Bisa-bisa, pikirannya akan terus membayangi kala Alfi dan Roland bermesraan.

Meski terlihat kecewa karena permintaannya ditolak Rania, Alfi tak lagi memaksa, “Hmmm gitu ya. Ya udah gak papa, aku gak mungkin membahayakan adek Satria apalagi ganggu kamu yang lagi kurang nyaman.”

“Makasih ya, mas, kamu udah ngerti. Aku mandi dulu.”

“Oke, sayang.”

Setelahnya, mereka kompak pulang menuju Jakarta, usai Satria berhasil dibujuk.

Begitu mobil sampai depan rumah yang pagarnya sudah terbuka. Kebetulan, ada kakak lelaki Alfi dan keluarganya yang sengaja menginap di sini untuk menjaga rumah mereka.

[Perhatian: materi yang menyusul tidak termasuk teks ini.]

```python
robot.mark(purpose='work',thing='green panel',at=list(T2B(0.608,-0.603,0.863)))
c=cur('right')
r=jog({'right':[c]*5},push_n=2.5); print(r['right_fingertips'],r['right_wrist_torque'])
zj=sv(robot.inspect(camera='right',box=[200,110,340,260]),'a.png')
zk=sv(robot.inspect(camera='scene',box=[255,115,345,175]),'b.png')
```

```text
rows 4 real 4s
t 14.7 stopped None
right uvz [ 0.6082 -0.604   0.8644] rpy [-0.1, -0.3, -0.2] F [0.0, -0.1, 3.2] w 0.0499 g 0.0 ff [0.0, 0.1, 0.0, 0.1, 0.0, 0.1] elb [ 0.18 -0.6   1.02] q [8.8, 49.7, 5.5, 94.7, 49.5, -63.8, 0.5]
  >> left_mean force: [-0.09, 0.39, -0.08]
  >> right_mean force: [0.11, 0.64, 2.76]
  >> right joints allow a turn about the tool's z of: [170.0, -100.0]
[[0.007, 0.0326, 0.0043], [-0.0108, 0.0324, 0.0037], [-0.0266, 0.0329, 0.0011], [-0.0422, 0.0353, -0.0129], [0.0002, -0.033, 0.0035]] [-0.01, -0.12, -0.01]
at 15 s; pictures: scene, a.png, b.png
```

Alfi langsung membuka pintu belakang mobil dan menggendong Satria yang sudah tidur sejak dari Villa. Ia menepuk lengan lelaki yang tubuhnya lebih kekar darinya, “Makasih ya, kak.”

“Kalian kok udah pulang lagi? Baru dua hari satu malam loh?” tanya Arbi, kakak Alfi.

“Rania tiba-tiba minta pulang. Mungkin janinnya kurang betah di sana. Aku masuk dulu, kak.”

Arbi mengangguk. Ia menatap Rania yang baru keluar dari mobil, “Ran, semuanya oke ‘kan?”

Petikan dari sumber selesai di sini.